Если бы я писал роман, то сказал бы, что этот провал оказался для нашего героя катастрофой, что он предпочел бы, чтобы его закидали камнями, чем слышать, как над ним подсмеиваются, что, вернувшись в Калифорнию, он лег на кровать и умер. Это выглядело бы драматично и убедительно, но в действительности все произошло совсем не так. Дик обладал удивительной способностью к адаптации. Когда один из его сценариев терпел крах, он тут же переходил к другому, вот и все. Фэт приспособился к положению игрока, который поставил на кон большую сумму и все проиграл, а Фил демонстративно воздерживался от того, чтобы не сказать: «Я же тебе говорил». Дик снова пересек океан, изображая туриста, довольного своим путешествием, которому льстило то, что его принимали как важную особу, и который немного сожалел о досадном недоразумении, испортившем впечатление от его речи (так сожалеют о том, что по незнанию заказали в ресторане язык, то единственное блюдо, есть которое совершенно не хотелось). Это скорее курьез, который делает воспоминания приятными, ведь безупречно проведенные путешествия кажутся пресными и скучными.

(«И все же, это любопытно, — сказал Дик Джоан. — Они все интересовались, верю ли я в то, что им рассказал, тогда как это второстепенный вопрос. И никто не задумался о главном: правда ли это?»)

Джоан — единственная из многочисленных женщин, кто сумел покинуть Филипа, не превращая свой уход в драму. Собственно, разрыва и не было. Оправданием их расставания послужило расстояние, отделявшее Соному от Санта-Аны, при этом оба с ностальгией вспоминали о своих отношениях, как об одной из тех удивительных встреч, что случаются во время путешествий.

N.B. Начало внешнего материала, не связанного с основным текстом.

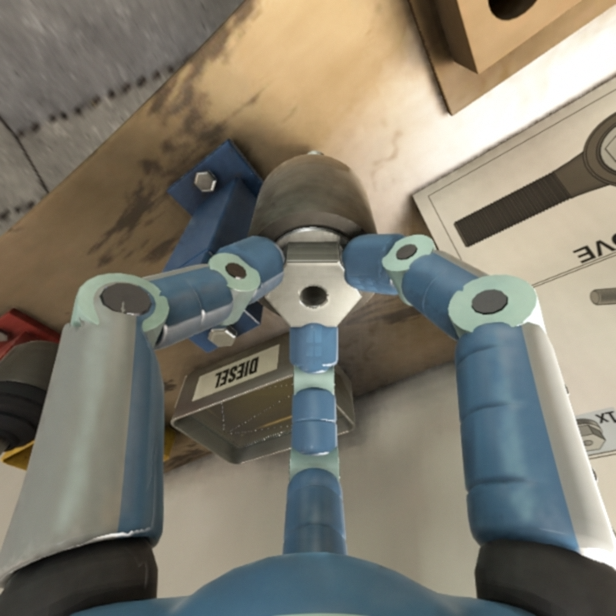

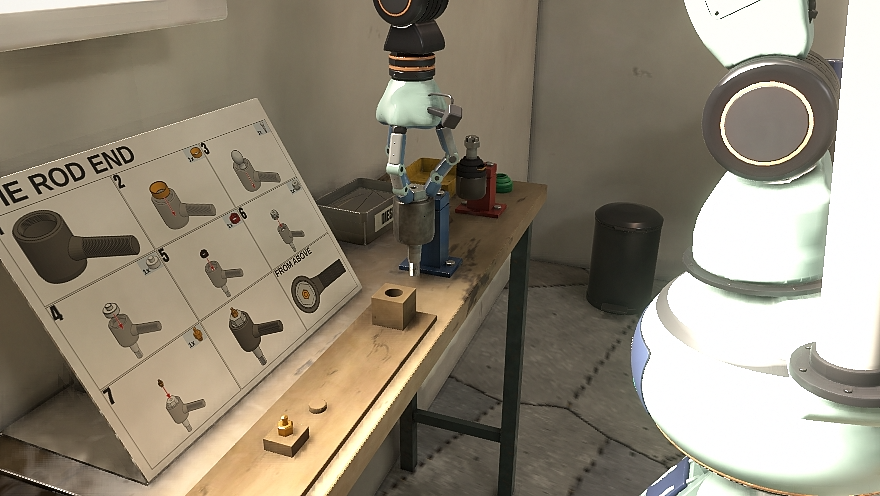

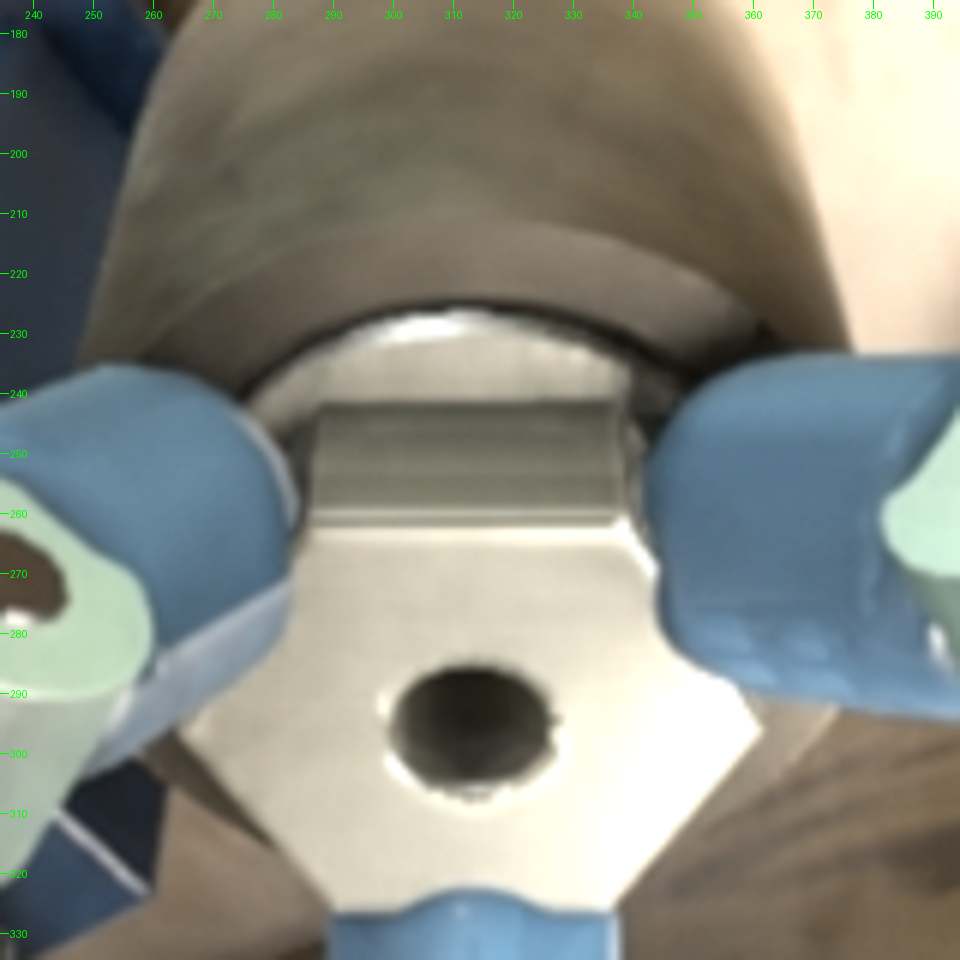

Речь в Метце должна была стать пришествием Фэта, превратив Джоан в служительницу его культа. Но этого не случилось, и Дик вновь принялся за Экзегезу. Он вновь столкнулся с прежней проблемой: как рассказать историю, смысл которой ему самому неизвестен? Он видел сны, разрабатывал теории, приходил в отчаяние и, вопреки ожиданиям, все-таки нашел решение.

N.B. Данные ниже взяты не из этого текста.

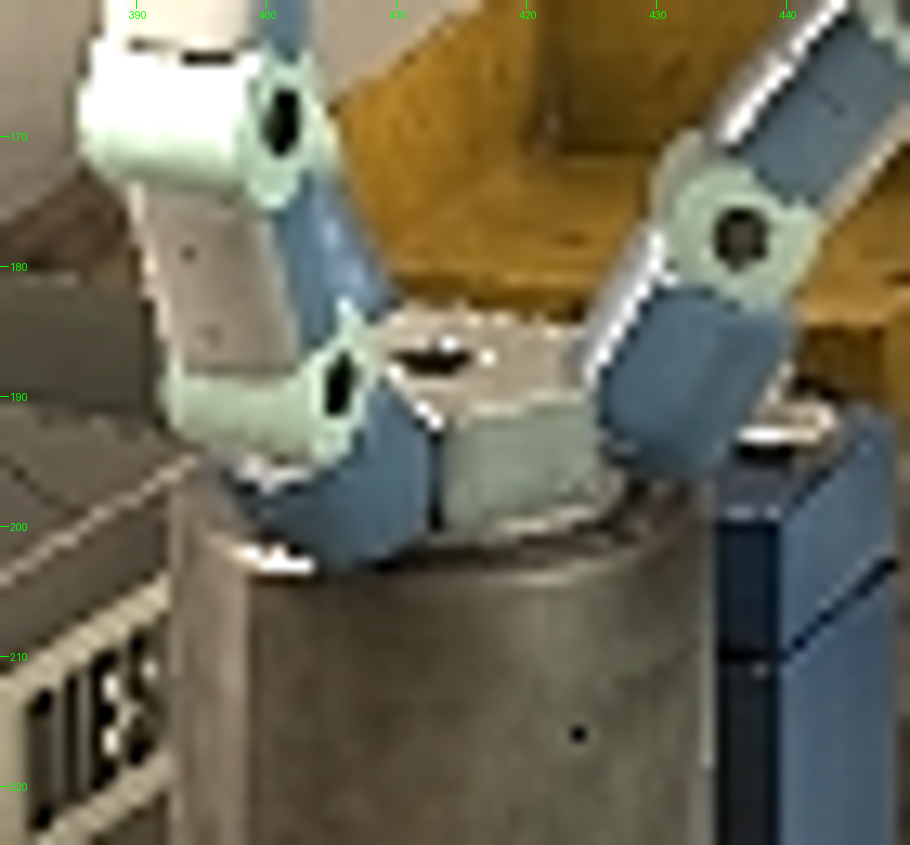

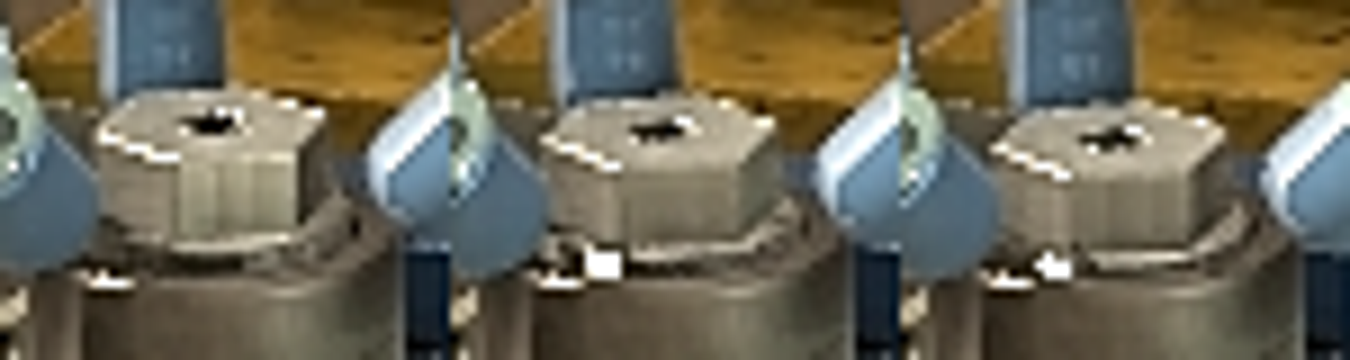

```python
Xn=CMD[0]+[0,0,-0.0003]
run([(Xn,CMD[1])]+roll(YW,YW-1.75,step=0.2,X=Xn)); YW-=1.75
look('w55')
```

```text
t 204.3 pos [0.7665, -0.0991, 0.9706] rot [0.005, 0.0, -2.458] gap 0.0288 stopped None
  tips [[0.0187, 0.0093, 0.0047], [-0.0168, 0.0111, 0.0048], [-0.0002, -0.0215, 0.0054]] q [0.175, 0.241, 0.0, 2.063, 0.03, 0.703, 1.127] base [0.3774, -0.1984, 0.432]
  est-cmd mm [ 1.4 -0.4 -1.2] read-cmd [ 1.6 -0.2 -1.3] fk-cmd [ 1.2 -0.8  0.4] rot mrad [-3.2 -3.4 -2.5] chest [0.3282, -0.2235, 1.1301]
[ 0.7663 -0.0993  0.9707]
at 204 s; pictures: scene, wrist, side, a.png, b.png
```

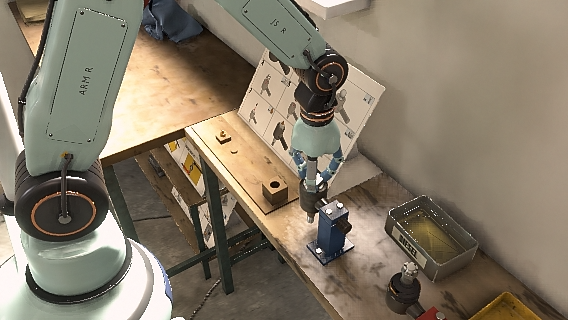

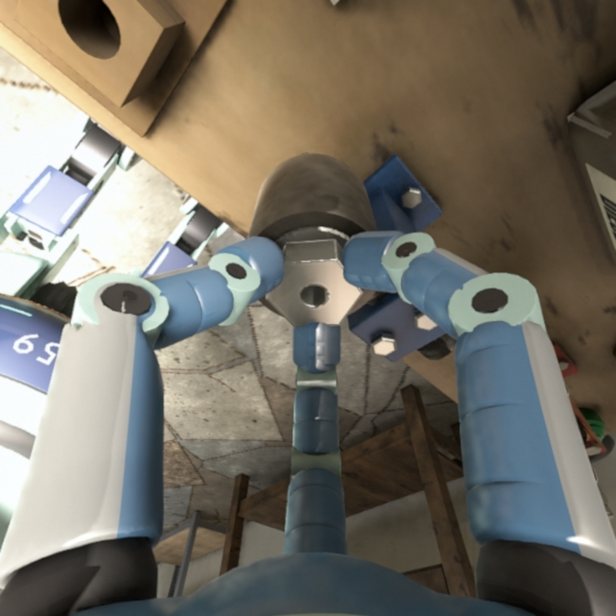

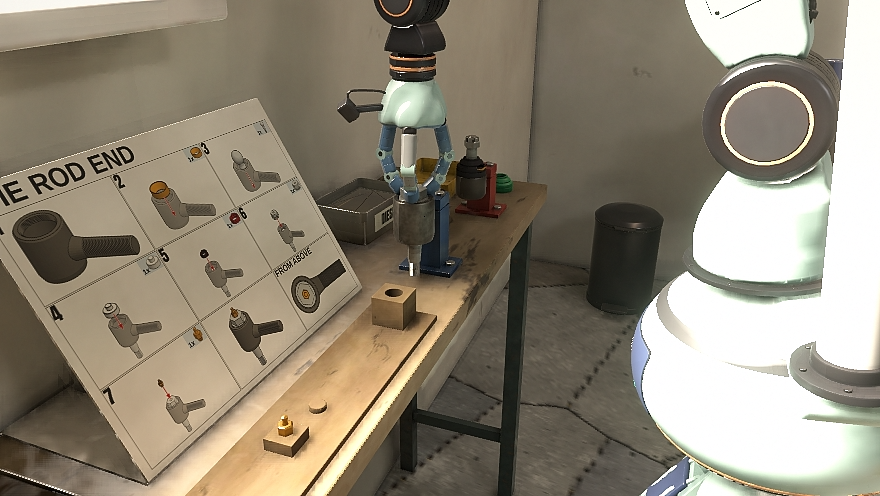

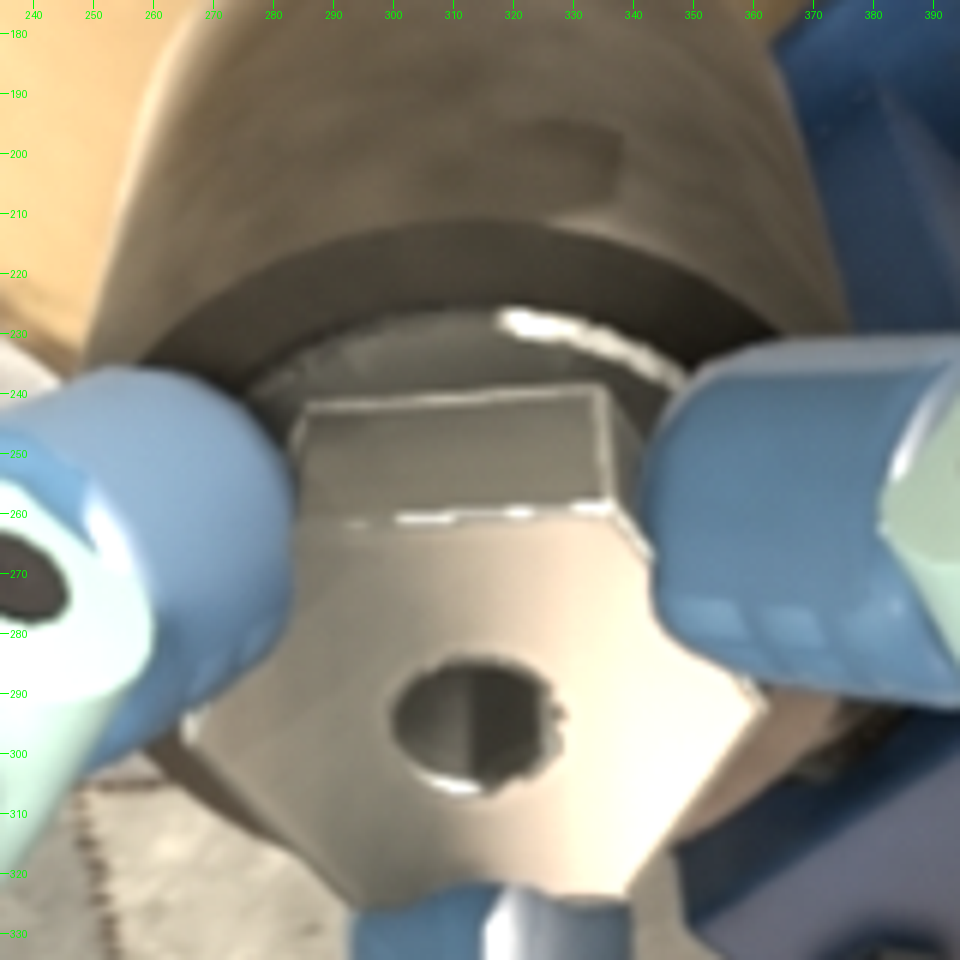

Однажды Филипа Дика попросили написать предисловие для сборника его старых произведений, и, не зная, о чем писать, он начал рассказывать о своей юности. Без плана, без предварительной идеи, он просто рассказывал анекдоты, излагал идеи, критиковал эти идеи, как если бы он болтал с друзьями. Позволив перу вести его за собой, Дик почувствовал себя свободным и вдруг подумал, как было бы здорово писать вот так, запросто, без желания что-то доказать, просто рассказывая обо всем, что с ним случилось.

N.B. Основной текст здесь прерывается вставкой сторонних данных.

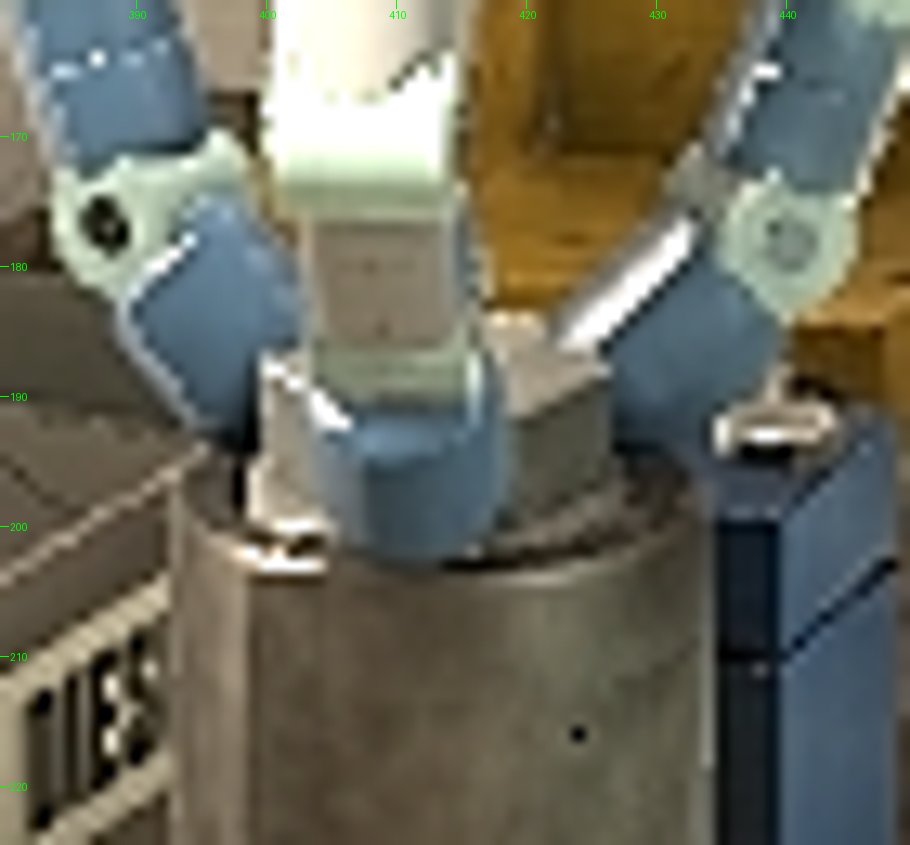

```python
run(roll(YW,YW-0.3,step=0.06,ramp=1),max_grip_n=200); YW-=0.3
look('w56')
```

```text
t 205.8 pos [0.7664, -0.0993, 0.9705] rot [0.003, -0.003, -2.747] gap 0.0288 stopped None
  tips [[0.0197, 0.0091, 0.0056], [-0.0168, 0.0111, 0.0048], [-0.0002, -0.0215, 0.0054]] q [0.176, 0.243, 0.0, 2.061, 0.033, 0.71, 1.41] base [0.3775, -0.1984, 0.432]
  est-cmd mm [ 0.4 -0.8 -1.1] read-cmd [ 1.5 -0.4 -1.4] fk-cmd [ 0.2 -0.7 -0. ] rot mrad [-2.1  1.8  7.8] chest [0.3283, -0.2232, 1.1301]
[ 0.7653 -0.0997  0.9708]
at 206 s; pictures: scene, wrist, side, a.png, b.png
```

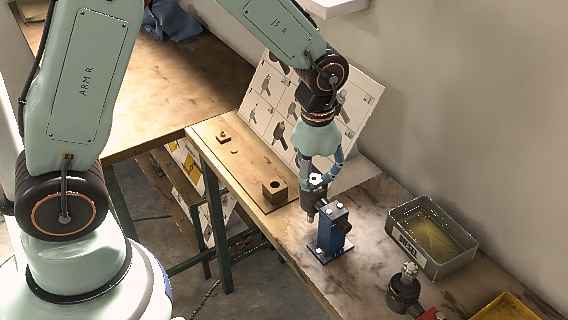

Мне больше нечего сказать о романе «ВАЛИС» («VALIS»), который послужил основным источником для написания предыдущих глав. В этой хронике, явившейся результатом двухнедельной напряженной и вместе с тем спокойной работы, описана жизнь друзей в Санта-Ане, штат Калифорния, которые как две капли воды похожи на членов общества «Рипидон». Правоверный католик Давид, великодушный циник Кевин и писатель-фантаст Фил очень беспокоятся за своего друга Хорселовера Фэта. Тому несладко жилось в шестидесятые годы, на его долю выпало много несчастий, а в 1974 году он вдруг уверовал в то, что видел Бога. Его история и их беседы рассказаны Филом, который является пристрастным, хоть и сочувствующим свидетелем, и не пытается сделать теории Фэта более связными, чем они есть на самом деле. Вот, например, как он говорит о его Экзегезе:

«Знание о божестве превратило Фэта в пророка. Но, так как он не мог отличить галлюцинацию от божественного откровения — если между ними вообще есть какая-то разница, чего пока никто не доказал, — он также писал нелепицы, вроде этой:

„Фрагмент 50 Экзегезы: первый источник всех наших религий находится у предков племени догон, которые получили свою космогонию непосредственно от трехглазых завоевателей, некогда посетивших их земли. Трехглазые завоеватели являются глухими и слепыми телепатами; они не могут дышать в нашей атмосфере; их деформированные и удлиненные черепа похожи на череп фараона Ахетанона, и они прибыли с планеты, находящейся в созвездии Сириуса. Несмотря на то, что вместо рук у них клешни, вроде тех, что можно видеть у краба, они — великие строители. Они тайно повернули ход нашей истории в счастливому концу.

Конец фрагмента“.

В тот период Фэт совершенно оторвался от реальности».